A extrema direita encarna o colonizador que habita nossa brasilidade e a longa tradição de mando e obediência. Daí o pontapé no pau da barraca; a opção por exaurir a terra, a água e o ar; a recorrência à mão de obra em regime de escravidão; a precarização do trabalhador; o ímpeto de provar a tese do país imprestável. As ações institucionais revelam o continuísmo predatório incorporado ao processo de colonização, com vantagens aos privilegiados. O percurso da internet se confunde com o capital financeiro, para quem nenhum país é bom exceto se fornecer rendimentos enquanto dura a esbórnia.
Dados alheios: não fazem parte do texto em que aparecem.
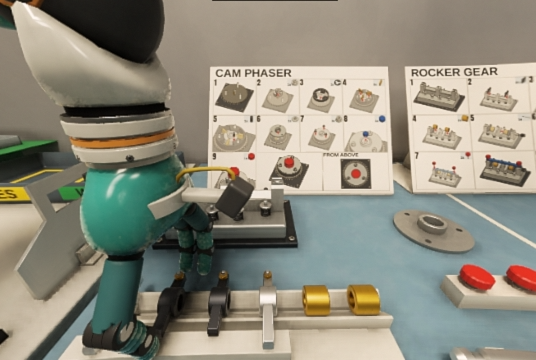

Ao contrário, as forças progressistas resistem à sanha de destruição com os ideais do colono que se encontram nos acampamentos do Movimento dos Trabalhadores Sem Terra (MST), ocupações do Movimento dos Trabalhadores Sem Teto (MTST), entidades comunitárias, estudantis, sindicatos e partidos políticos na luta por uma nação acolhedora. Prevalece o sentimento da integração coletiva, que confronta a lógica de exclusão do patriarcado (o sexismo) e do colonialismo (o racismo). A identidade de classe é forjada em lutas populares nos campos e cidades, com a crítica ao status quo.
Há diversos modos de pensar as mudanças que se apresentam, com a urgência do gol da virada: (a) na infraestrutura econômica; (b) na superestrutura ideológica; (c) na socialização do consumo e; (d) na relação com o tempo e o espaço. A internet incide em cada um dos momentos, em especial, na aventura do tempo com a imediatidade e, do espaço, com a derrubada simbólica dos muros dos Estados nacionais para garantir a circulação das finanças, sem travas legais. Foi capturada pelos monopólios tecnocráticos. É preciso, pois, democratizar a propriedade da ciberesfera. Capisce?
Luiz Marques é Docente de Ciência Política na UFRGS; ex-Secretário de Estado da Cultura no Rio Grande do Sul.